Perceptron releases Files API with reusable upload IDs
Perceptron’s Files API lets developers upload an image or video once and reference it by ID across later requests instead of resending base64 or URLs. That simplifies repeated multimodal workflows and cuts transfer overhead for video-heavy pipelines.

TL;DR
- Perceptron shipped a Files API that lets developers upload an image or video once, then reference that asset by ID in later requests, according to Perceptron's launch post.
- The company says the same file ID works across Mk1, Isaac, and its agentic APIs, which Perceptron's follow-up reply framed as an OpenAI-compatible path away from resending base64 blobs or hosting temporary URLs.
- Perceptron pitched the release at repeated multimodal workloads, with Perceptron's enterprise use-case post naming manufacturing, construction, geospatial, robotics, and retail.
- ArmenAgha's post said the point is making hours-long video workflows practical by uploading footage once and querying it multiple times across models and agentic harnesses.
- The launch is live now, with Perceptron's availability post linking both the blog post and docs.
You can jump straight to the blog post and docs, and ArmenAgha's post adds the most concrete deployment detail: repeated queries over hours of footage. Perceptron also tied the API to its earlier visual reasoning write-up, which focused on backtracking and spatial grounding in visual games like Set!.
Reusable file IDs
Perceptron's core change is small but useful: media becomes a reusable object instead of request payload. The launch post says developers can upload an image or video once and reuse that file ID across later requests.
That removes two common bits of glue code:
- repeated base64 serialization inside every call
- self-hosted asset URLs for temporary media access
- per-request reupload overhead when the same clip is queried multiple times
Cross-model media reuse
The same uploaded asset can be referenced across Mk1, Isaac, and Perceptron's agentic APIs, according to Perceptron's follow-up reply. That matters more for orchestration than for one-shot prompts, because the file handle survives across model hops instead of being repackaged for each step.

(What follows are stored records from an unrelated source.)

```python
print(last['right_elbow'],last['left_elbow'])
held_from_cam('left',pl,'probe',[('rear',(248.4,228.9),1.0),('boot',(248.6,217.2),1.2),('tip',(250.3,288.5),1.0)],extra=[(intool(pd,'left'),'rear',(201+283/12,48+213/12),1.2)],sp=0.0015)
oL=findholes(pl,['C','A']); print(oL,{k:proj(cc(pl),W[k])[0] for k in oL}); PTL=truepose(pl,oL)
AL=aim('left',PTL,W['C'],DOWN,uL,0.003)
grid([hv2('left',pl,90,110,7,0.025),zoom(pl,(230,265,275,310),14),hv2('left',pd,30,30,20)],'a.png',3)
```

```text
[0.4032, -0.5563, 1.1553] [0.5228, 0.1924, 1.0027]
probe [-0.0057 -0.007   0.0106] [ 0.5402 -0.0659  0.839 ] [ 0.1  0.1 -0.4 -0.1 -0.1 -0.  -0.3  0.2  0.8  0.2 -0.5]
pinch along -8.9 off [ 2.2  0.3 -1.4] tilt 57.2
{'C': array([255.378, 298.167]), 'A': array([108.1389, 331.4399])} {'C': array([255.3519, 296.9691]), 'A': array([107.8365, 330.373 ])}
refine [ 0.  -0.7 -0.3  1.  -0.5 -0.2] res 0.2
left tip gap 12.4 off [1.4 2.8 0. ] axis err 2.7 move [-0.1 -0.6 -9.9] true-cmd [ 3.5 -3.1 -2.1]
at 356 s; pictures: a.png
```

Perceptron also called the interface OpenAI-compatible in that same reply, suggesting the company wants this to fit existing multimodal client patterns rather than force a new request shape.
Video-heavy workloads
Perceptron aimed the release squarely at long and repeated video analysis. Its use-case post lists manufacturing, construction, geospatial, robotics, and retail as target domains.

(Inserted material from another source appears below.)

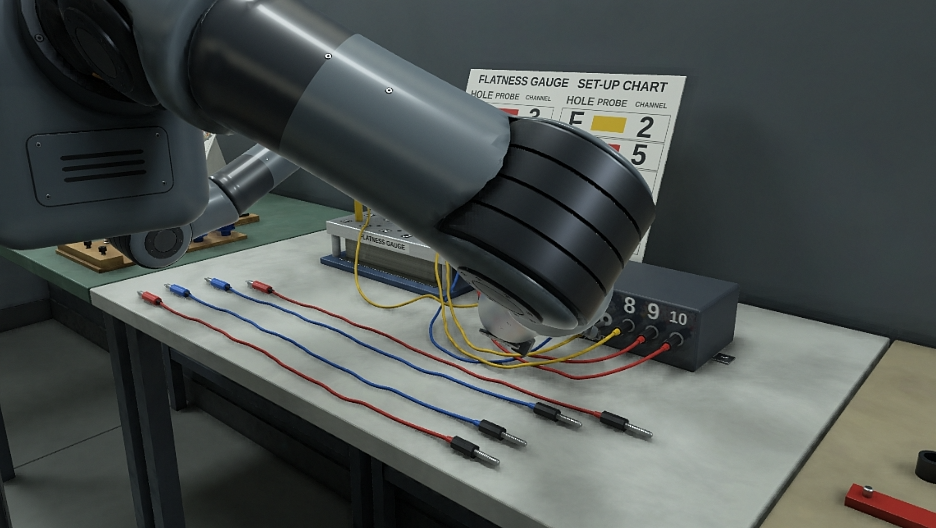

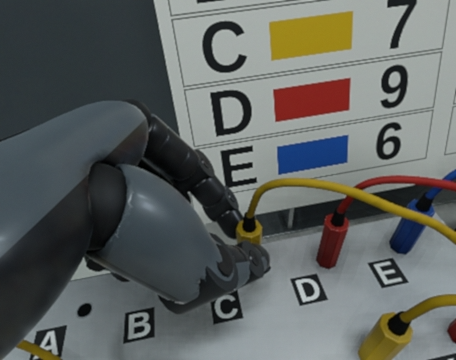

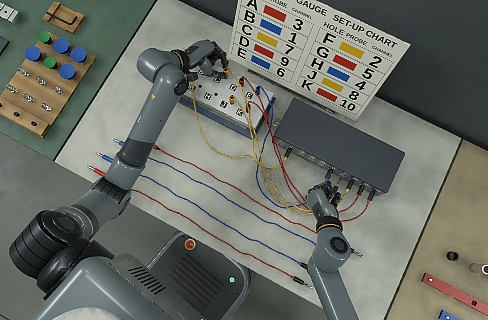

ArmenAgha put the scaling claim more bluntly: hours of footage can be uploaded once, then queried multiple times across models and agentic harnesses. That is the clearest statement in the evidence set about why this exists at all.
Availability and docs
The API is available now. Perceptron's availability post links the official blog post and docs, while AkshatS07's launch post adds one extra product detail, generous limits meant to push Perceptron's context windows further.